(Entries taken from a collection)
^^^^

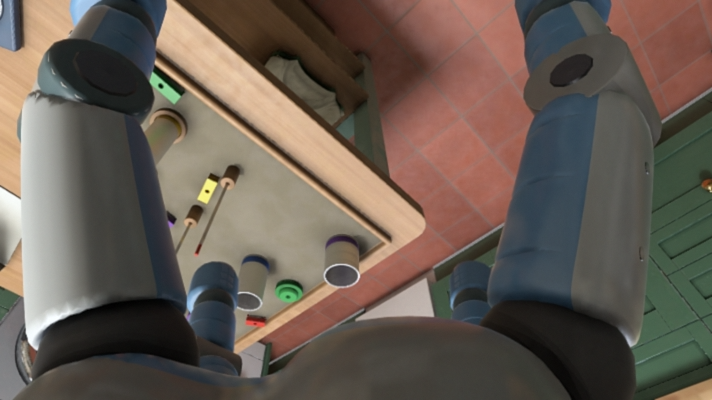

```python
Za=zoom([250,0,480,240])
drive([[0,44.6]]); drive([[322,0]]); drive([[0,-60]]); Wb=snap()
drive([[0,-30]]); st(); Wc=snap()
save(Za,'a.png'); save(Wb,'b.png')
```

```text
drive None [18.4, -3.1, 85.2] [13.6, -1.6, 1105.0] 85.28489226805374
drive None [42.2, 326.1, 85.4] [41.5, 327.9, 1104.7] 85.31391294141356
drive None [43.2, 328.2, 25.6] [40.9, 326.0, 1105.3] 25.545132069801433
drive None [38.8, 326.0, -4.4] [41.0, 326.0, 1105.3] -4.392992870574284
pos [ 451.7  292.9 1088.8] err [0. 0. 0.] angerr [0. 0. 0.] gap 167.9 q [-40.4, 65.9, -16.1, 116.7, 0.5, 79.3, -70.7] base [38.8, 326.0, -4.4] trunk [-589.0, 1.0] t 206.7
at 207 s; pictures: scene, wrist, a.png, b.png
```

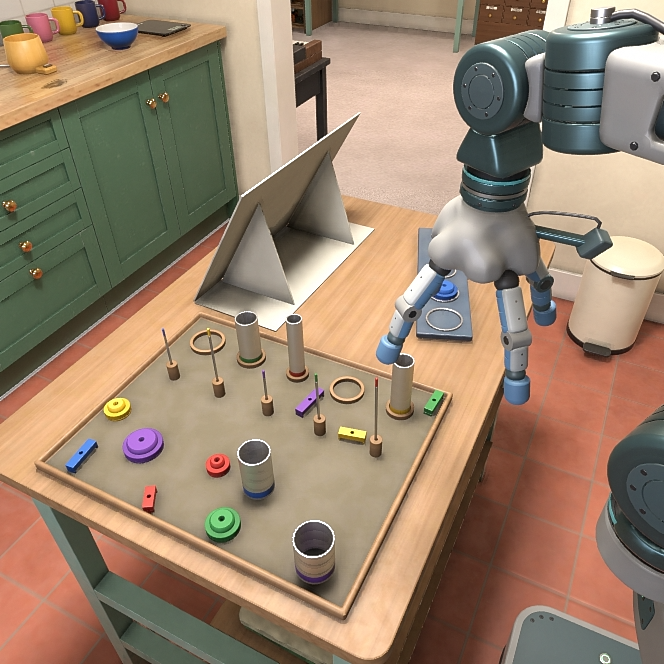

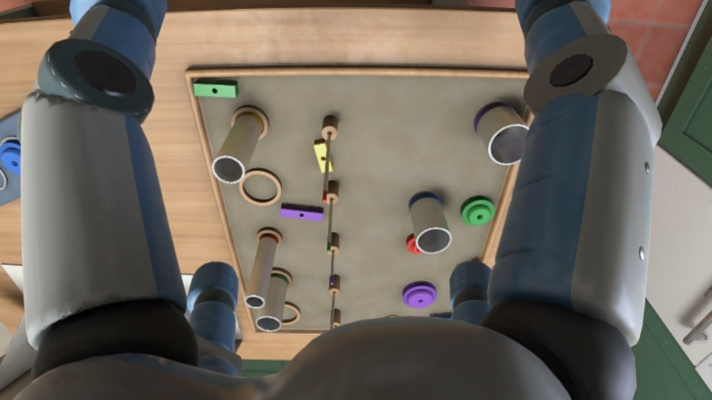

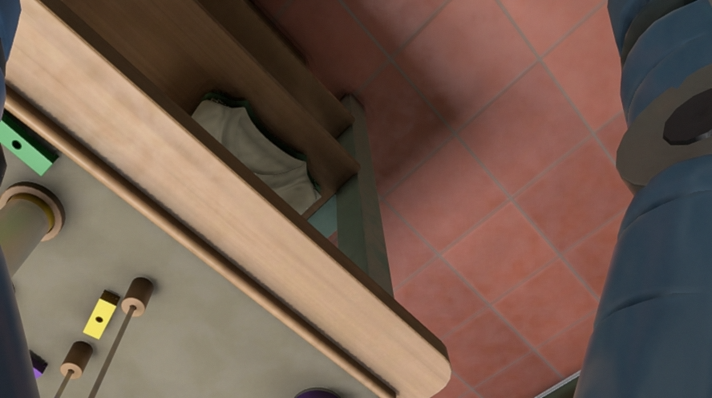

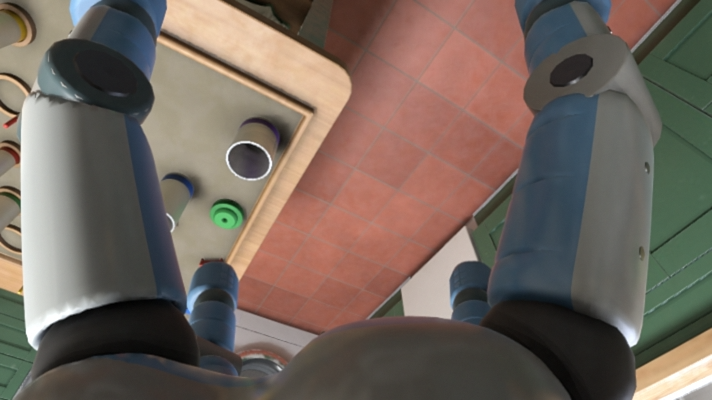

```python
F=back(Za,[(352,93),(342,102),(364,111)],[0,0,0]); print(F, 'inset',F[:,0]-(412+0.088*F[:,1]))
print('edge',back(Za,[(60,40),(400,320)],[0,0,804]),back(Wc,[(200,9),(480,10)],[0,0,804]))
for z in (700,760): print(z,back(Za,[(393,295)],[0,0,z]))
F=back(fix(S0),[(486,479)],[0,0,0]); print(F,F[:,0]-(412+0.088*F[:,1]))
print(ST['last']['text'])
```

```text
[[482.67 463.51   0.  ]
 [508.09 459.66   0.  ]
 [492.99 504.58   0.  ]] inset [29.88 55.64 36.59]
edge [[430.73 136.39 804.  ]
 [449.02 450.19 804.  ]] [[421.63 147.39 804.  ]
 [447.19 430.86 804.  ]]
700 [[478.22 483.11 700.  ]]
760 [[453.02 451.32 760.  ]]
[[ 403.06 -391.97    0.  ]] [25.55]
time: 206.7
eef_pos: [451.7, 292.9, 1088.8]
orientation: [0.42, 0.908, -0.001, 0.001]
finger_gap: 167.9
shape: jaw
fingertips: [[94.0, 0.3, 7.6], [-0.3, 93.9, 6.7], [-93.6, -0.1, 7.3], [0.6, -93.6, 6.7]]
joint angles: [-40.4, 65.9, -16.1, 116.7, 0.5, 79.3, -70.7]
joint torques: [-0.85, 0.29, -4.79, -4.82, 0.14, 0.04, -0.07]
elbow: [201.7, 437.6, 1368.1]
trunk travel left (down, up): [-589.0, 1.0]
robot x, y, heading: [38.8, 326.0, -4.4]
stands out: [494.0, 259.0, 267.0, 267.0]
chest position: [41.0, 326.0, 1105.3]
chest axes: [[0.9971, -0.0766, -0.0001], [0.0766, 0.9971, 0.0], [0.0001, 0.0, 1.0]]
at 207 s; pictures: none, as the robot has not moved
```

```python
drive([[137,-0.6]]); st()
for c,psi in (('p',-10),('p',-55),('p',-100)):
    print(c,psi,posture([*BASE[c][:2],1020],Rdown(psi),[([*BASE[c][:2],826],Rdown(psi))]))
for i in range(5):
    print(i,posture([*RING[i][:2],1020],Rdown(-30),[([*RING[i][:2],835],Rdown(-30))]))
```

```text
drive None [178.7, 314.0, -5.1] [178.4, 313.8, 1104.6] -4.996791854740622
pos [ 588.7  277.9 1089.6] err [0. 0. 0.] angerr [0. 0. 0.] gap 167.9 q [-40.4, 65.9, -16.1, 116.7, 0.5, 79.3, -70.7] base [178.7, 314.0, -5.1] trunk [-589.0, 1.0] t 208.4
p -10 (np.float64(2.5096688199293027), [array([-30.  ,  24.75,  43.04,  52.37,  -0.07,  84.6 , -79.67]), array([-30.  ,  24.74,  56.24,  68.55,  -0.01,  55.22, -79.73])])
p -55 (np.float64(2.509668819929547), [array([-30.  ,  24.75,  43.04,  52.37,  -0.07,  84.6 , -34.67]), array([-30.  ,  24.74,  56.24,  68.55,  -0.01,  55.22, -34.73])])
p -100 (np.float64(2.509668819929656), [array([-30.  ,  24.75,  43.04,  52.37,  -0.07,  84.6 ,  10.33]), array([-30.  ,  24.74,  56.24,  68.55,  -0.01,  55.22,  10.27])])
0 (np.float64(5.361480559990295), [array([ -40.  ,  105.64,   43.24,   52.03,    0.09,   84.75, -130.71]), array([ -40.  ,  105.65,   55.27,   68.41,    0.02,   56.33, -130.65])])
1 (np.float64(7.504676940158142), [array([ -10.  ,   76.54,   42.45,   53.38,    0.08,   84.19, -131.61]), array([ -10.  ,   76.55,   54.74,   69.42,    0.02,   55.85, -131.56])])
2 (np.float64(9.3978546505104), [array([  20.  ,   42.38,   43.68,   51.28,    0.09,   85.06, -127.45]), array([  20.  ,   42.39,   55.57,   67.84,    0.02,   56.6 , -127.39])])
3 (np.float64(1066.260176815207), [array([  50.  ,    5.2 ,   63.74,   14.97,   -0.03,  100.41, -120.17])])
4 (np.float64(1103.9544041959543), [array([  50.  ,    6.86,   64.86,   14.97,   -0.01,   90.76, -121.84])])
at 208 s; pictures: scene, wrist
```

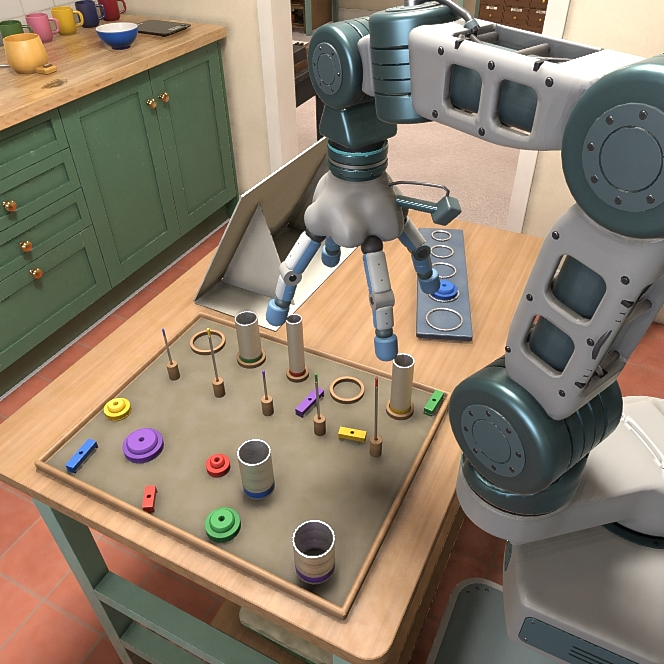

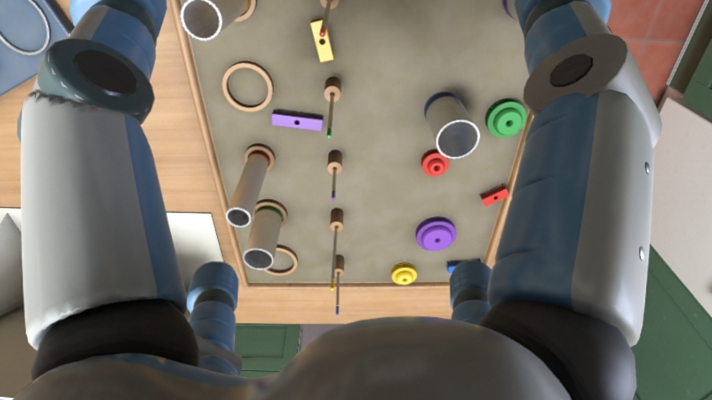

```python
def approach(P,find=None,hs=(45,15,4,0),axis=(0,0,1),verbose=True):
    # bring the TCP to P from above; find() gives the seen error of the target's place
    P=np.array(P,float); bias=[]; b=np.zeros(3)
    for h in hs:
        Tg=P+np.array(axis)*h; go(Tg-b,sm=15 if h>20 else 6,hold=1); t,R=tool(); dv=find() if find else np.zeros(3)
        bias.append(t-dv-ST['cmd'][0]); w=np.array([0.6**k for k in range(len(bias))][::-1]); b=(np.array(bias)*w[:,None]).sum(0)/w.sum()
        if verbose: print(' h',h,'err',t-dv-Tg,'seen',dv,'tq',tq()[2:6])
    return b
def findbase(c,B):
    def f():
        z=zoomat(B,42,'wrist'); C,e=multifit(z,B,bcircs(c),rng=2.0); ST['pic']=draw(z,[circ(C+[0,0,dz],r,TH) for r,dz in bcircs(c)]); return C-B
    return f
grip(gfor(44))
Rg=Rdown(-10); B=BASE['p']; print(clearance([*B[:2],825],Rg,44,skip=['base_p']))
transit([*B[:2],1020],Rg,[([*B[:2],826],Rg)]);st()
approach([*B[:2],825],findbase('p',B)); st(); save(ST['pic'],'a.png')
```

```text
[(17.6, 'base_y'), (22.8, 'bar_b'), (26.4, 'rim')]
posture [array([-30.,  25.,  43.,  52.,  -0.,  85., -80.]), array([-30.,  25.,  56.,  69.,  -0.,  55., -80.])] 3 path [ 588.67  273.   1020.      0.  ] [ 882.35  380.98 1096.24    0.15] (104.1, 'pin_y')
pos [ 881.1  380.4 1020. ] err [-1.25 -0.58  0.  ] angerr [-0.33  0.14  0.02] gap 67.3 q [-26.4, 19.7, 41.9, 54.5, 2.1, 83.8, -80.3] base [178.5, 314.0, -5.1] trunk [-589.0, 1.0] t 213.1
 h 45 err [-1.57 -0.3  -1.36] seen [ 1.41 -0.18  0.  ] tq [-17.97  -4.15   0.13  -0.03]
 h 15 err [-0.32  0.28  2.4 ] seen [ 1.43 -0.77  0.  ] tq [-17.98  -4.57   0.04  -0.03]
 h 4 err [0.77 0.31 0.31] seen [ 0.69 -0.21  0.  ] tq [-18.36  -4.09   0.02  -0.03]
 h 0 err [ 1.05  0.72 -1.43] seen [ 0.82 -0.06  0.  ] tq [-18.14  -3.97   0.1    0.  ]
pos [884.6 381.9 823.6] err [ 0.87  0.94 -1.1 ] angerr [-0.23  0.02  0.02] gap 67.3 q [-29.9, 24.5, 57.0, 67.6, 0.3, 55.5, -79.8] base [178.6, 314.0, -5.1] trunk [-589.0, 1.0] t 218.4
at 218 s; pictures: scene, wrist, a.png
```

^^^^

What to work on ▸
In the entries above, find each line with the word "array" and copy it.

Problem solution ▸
p -10 (np.float64(2.5096688199293027), [array([-30.  ,  24.75,  43.04,  52.37,  -0.07,  84.6 , -79.67]), array([-30.  ,  24.74,  56.24,  68.55,  -0.01,  55.22, -79.73])])
p -55 (np.float64(2.509668819929547), [array([-30.  ,  24.75,  43.04,  52.37,  -0.07,  84.6 , -34.67]), array([-30.  ,  24.74,  56.24,  68.55,  -0.01,  55.22, -34.73])])
p -100 (np.float64(2.509668819929656), [array([-30.  ,  24.75,  43.04,  52.37,  -0.07,  84.6 ,  10.33]), array([-30.  ,  24.74,  56.24,  68.55,  -0.01,  55.22,  10.27])])
0 (np.float64(5.361480559990295), [array([ -40.  ,  105.64,   43.24,   52.03,    0.09,   84.75, -130.71]), array([ -40.  ,  105.65,   55.27,   68.41,    0.02,   56.33, -130.65])])
1 (np.float64(7.504676940158142), [array([ -10.  ,   76.54,   42.45,   53.38,    0.08,   84.19, -131.61]), array([ -10.  ,   76.55,   54.74,   69.42,    0.02,   55.85, -131.56])])
2 (np.float64(9.3978546505104), [array([  20.  ,   42.38,   43.68,   51.28,    0.09,   85.06, -127.45]), array([  20.  ,   42.39,   55.57,   67.84,    0.02,   56.6 , -127.39])])
3 (np.float64(1066.260176815207), [array([  50.  ,    5.2 ,   63.74,   14.97,   -0.03,  100.41, -120.17])])
4 (np.float64(1103.9544041959543), [array([  50.  ,    6.86,   64.86,   14.97,   -0.01,   90.76, -121.84])])
    P=np.array(P,float); bias=[]; b=np.zeros(3)
        Tg=P+np.array(axis)*h; go(Tg-b,sm=15 if h>20 else 6,hold=1); t,R=tool(); dv=find() if find else np.zeros(3)
        bias.append(t-dv-ST['cmd'][0]); w=np.array([0.6**k for k in range(len(bias))][::-1]); b=(np.array(bias)*w[:,None]).sum(0)/w.sum()
posture [array([-30.,  25.,  43.,  52.,  -0.,  85., -80.]), array([-30.,  25.,  56.,  69.,  -0.,  55., -80.])] 3 path [ 588.67  273.   1020.      0.  ] [ 882.35  380.98 1096.24    0.15] (104.1, 'pin_y')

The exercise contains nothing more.